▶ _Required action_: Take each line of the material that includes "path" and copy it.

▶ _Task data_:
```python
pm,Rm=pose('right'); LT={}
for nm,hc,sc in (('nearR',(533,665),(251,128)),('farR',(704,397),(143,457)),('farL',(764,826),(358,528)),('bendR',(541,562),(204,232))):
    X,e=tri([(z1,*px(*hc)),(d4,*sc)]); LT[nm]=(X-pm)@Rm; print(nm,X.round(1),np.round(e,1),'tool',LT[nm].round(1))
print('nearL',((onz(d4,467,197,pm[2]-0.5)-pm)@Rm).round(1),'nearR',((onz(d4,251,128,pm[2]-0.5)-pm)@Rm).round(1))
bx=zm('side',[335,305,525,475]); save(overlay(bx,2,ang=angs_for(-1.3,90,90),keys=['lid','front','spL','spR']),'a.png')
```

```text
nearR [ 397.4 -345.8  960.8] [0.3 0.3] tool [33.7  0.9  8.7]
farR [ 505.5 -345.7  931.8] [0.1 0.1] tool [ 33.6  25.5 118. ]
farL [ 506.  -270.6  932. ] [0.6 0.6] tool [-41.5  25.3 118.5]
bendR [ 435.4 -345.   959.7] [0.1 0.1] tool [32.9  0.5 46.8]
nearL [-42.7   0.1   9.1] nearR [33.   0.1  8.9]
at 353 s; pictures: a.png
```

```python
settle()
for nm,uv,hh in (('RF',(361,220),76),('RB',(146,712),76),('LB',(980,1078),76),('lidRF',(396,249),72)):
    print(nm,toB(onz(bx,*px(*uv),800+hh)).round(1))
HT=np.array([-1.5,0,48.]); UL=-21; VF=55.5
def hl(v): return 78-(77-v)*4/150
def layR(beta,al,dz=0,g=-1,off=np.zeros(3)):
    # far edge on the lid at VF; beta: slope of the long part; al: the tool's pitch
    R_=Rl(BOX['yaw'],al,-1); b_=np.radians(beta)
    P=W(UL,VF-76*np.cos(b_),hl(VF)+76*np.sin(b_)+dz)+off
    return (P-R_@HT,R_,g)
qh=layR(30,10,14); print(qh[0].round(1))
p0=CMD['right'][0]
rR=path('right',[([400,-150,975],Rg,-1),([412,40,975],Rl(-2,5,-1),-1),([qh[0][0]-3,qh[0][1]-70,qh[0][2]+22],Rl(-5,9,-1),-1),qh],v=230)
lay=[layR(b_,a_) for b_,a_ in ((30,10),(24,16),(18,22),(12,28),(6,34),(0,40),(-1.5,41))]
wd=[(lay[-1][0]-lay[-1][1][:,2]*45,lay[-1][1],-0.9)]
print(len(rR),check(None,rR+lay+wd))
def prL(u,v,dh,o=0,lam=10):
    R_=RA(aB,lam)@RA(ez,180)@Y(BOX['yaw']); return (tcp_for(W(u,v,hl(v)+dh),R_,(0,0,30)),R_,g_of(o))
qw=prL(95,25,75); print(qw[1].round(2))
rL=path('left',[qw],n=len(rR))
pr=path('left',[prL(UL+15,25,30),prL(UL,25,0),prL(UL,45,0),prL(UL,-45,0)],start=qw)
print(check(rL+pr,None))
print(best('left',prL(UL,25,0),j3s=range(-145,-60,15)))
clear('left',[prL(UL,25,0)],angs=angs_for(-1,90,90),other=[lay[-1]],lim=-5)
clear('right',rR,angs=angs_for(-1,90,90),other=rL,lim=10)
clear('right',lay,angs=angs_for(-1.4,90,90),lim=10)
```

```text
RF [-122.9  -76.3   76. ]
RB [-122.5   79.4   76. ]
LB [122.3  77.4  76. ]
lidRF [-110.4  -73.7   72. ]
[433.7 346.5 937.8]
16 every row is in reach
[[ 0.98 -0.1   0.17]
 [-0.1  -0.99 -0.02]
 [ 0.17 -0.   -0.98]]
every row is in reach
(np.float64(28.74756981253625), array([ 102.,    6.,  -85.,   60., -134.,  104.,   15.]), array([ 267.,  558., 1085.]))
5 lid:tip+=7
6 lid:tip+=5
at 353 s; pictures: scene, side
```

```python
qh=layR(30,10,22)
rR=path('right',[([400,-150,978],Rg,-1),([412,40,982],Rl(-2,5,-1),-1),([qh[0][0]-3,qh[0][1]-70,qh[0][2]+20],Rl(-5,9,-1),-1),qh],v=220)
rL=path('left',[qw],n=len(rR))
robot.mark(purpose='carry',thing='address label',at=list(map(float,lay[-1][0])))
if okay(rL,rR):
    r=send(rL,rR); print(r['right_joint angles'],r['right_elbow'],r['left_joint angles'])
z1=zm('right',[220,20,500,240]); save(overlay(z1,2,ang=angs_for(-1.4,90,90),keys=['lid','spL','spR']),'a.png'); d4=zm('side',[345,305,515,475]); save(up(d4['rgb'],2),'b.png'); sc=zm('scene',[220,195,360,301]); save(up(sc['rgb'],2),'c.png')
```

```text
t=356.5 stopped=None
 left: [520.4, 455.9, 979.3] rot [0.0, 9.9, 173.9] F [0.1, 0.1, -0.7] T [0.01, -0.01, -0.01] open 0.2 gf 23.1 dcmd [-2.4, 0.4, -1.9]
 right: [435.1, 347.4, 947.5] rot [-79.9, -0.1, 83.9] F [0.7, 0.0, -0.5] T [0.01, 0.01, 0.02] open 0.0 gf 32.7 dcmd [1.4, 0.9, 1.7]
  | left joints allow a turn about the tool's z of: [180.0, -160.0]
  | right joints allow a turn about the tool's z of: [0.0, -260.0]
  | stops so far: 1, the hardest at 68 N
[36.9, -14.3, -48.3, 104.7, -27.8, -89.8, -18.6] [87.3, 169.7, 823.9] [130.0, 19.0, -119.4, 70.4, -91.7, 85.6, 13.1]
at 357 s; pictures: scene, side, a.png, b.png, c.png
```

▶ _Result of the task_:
rR=path('right',[([400,-150,975],Rg,-1),([412,40,975],Rl(-2,5,-1),-1),([qh[0][0]-3,qh[0][1]-70,qh[0][2]+22],Rl(-5,9,-1),-1),qh],v=230)
rL=path('left',[qw],n=len(rR))
pr=path('left',[prL(UL+15,25,30),prL(UL,25,0),prL(UL,45,0),prL(UL,-45,0)],start=qw)
rR=path('right',[([400,-150,978],Rg,-1),([412,40,982],Rl(-2,5,-1),-1),([qh[0][0]-3,qh[0][1]-70,qh[0][2]+20],Rl(-5,9,-1),-1),qh],v=220)
rL=path('left',[qw],n=len(rR))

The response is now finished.